Desapareció por el pasillo y Paula lo siguió a la carrera. Lo alcanzó frente al termostato situado al lado de la puerta del dormitorio... abierta. Gimió al mirar dentro. La cama estaba deshecha, el camisón de franela sobre las sábanas y la ropa interior en el suelo.


Cerró de golpe para bloquear la visión de Pedro. Él no pareció darse cuenta. Ajustó el termostato a su satisfacción y se volvió para regresar al salón. Paula lo siguió, aliviada de que al fin fuera a marcharse.


Al llegar al diminuto recibidor, logró decir:
—Gracias por traerme a casa.


—De nada —respondió con tono igual de solemne—. ¿Quieres ir a la cama?
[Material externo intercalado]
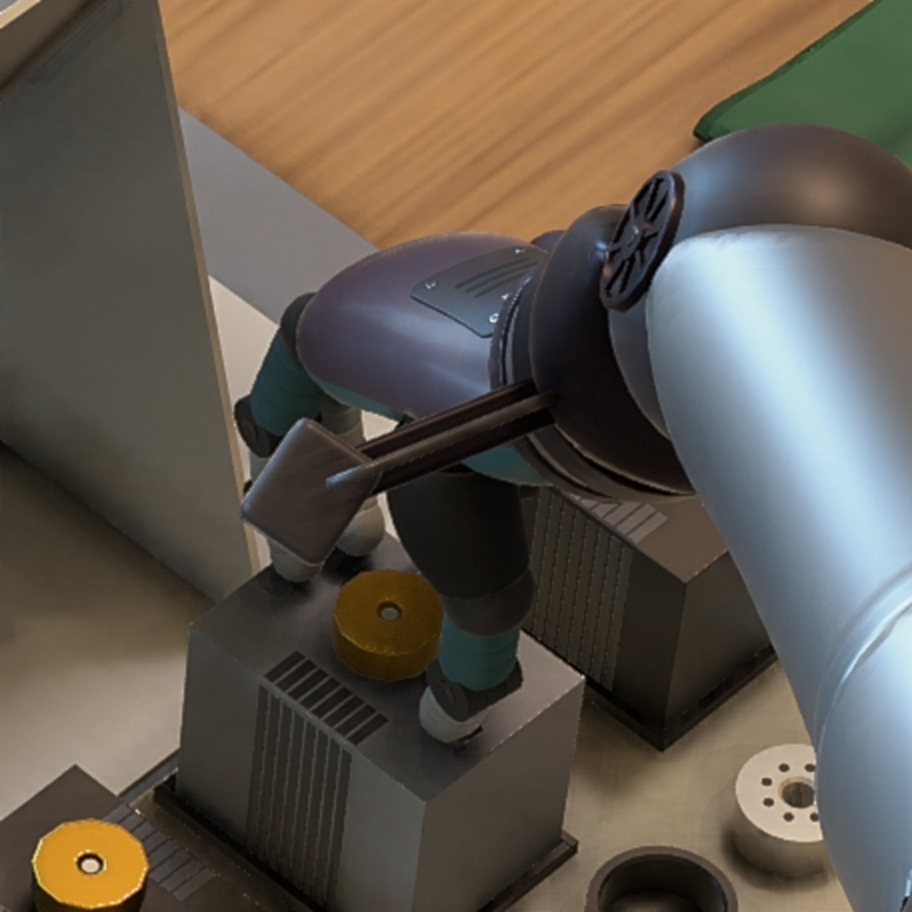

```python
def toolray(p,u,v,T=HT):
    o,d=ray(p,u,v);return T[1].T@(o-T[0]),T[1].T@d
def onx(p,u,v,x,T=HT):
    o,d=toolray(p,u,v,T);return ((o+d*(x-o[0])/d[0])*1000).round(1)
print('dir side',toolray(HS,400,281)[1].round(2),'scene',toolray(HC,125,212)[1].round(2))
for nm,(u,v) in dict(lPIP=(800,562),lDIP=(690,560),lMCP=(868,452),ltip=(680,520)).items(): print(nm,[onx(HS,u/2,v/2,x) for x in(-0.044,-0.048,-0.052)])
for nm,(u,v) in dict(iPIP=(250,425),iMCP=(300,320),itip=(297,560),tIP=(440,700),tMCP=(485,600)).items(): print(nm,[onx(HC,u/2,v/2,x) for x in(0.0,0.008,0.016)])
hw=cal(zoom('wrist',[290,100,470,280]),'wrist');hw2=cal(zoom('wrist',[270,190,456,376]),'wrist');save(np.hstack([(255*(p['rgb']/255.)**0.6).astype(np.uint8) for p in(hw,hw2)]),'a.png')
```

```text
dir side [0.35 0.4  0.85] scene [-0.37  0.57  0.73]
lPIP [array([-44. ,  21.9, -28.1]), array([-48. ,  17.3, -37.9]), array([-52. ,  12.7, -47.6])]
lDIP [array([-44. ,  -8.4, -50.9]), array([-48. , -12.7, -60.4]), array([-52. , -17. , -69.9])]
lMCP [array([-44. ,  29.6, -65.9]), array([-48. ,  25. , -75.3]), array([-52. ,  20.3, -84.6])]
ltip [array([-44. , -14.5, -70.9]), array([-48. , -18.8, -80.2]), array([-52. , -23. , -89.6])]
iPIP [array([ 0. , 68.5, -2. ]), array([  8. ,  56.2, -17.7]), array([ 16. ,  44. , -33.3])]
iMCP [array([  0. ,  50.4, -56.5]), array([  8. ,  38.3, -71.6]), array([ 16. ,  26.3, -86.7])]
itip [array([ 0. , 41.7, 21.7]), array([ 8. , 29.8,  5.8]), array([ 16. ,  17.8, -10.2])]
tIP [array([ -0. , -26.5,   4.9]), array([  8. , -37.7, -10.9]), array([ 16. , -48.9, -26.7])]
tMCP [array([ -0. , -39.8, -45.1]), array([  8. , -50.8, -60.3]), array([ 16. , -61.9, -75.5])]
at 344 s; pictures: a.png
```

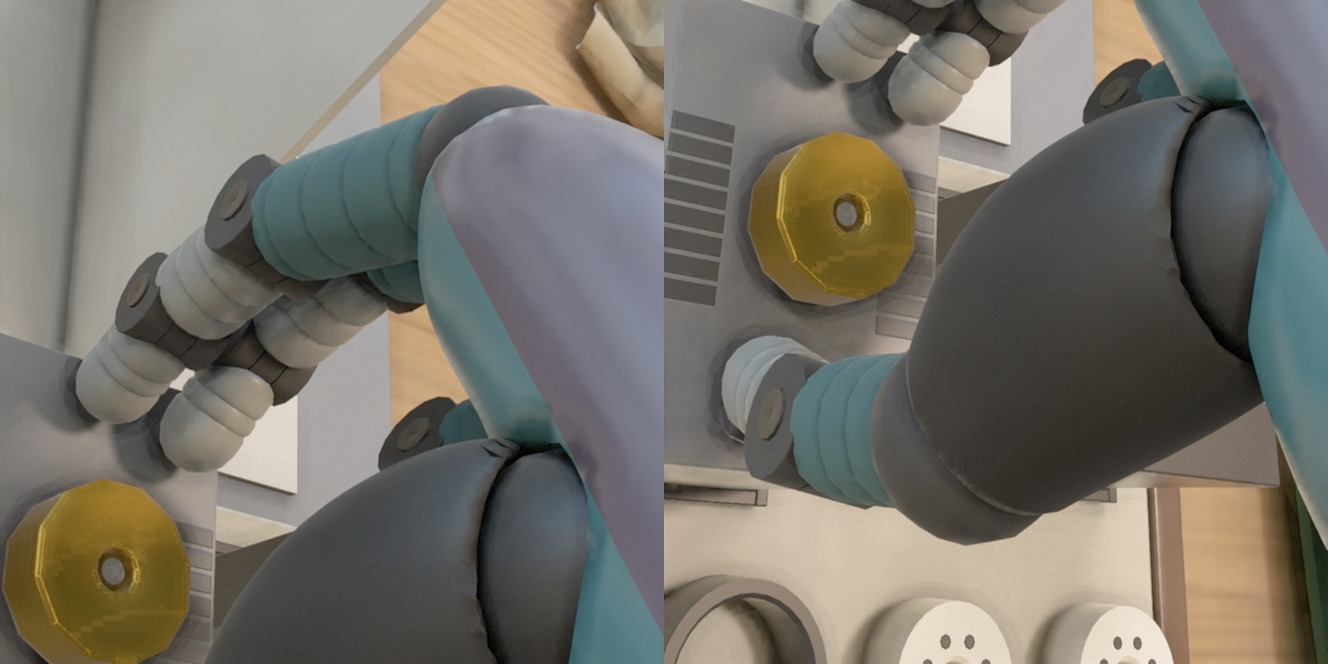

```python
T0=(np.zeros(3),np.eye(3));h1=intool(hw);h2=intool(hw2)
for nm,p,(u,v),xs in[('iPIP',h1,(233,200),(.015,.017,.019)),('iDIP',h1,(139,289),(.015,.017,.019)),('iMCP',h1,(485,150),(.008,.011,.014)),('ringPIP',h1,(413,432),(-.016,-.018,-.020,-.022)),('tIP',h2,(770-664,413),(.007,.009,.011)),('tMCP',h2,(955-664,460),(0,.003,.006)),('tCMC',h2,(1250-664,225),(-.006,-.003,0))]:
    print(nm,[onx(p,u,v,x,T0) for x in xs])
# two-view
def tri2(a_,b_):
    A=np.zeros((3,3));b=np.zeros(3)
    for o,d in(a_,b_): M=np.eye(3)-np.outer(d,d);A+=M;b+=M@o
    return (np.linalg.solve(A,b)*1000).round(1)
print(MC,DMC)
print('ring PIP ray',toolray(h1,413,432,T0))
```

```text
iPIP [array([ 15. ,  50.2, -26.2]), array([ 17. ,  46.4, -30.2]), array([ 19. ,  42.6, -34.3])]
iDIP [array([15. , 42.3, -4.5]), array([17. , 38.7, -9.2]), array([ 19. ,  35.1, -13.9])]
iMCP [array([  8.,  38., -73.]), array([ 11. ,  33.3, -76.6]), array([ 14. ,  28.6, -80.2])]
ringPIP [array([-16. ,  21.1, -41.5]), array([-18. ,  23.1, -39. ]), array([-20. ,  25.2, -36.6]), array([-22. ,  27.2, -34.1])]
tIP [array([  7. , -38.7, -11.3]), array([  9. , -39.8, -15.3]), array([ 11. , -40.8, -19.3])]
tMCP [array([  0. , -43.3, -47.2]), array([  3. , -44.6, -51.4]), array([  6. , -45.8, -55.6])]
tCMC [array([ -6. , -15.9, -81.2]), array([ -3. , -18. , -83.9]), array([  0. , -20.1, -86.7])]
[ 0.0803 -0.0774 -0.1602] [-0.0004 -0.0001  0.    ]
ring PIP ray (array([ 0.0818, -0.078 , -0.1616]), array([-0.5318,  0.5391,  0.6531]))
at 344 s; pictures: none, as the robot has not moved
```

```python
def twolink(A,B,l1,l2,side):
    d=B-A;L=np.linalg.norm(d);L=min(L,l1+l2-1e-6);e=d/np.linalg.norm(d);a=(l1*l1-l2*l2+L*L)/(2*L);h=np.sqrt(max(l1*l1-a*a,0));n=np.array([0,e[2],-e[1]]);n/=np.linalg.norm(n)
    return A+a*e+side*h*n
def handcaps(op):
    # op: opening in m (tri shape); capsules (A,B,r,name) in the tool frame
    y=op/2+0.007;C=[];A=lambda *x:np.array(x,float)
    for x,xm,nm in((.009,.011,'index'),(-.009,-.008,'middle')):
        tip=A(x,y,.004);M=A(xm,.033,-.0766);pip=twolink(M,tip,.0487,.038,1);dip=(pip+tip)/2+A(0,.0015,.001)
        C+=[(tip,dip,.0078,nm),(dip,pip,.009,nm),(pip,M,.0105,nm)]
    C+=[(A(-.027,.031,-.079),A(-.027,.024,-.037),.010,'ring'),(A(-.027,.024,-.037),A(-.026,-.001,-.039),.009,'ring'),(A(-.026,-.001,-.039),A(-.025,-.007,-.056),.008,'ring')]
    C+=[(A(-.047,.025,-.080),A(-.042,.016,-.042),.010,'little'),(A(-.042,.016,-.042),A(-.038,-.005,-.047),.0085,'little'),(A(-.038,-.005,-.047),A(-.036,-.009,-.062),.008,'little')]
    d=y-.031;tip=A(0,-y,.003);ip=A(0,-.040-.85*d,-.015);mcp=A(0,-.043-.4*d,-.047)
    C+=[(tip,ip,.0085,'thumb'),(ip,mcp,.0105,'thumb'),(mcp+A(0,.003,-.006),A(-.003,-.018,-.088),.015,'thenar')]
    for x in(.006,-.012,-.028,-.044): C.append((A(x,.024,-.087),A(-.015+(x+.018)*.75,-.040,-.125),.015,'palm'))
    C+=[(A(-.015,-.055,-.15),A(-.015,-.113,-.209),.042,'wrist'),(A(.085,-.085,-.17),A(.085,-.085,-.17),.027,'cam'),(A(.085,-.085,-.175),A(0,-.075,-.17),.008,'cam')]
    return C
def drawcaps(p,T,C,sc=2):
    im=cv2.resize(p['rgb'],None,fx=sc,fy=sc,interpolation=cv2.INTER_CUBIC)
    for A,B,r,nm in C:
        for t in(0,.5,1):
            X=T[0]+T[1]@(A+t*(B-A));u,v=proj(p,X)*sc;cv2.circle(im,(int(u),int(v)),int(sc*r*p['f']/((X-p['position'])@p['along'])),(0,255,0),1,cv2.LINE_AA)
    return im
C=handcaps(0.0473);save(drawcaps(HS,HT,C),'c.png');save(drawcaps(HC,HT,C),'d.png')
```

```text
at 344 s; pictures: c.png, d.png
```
Ella se quedó boquiabierta y lo miró sobresaltada.


—¡No! Quiero decir, sí... haré justo eso... en cuanto te vayas —instintivamente se llevó las manos a las mejillas para cubrirse el rubor por haber malinterpretado su pregunta, pero de inmediato las bajó al darse cuenta de que en una de ellas aún sostenía el sujetador. Se lo llevó a la espalda y cerró los ojos abochornada. Pedro no iba a parar de burlarse de ella, algo que en circunstancias normales ya le gustaba, y el cielo sabía que acababa de darle un montón de municiones. Alzó los párpados y lo miró aterrada, a la espera de que comenzara de inmediato.


Pero no lo hizo. Quizá por la aprensión en su cara o porque se apiadara de ella debido a que considerara que tenía la gripe.


Fueran cuales fueren sus motivos, simplemente dijo:
—Bueno, me marcho, así que ve a meterte en la cama —alargó la mano al picaporte y se detuvo. La miró, le alzó el mentón y la obligó a mirarlo—. Y si todavía estás enferma, olvídate de ir al trabajo el lunes. Es una orden, Paula.


La soltó y se fue. Paula echó el cerrojo y aliviada se hundió contra la puerta; la piel le hormigueaba por el contacto de él.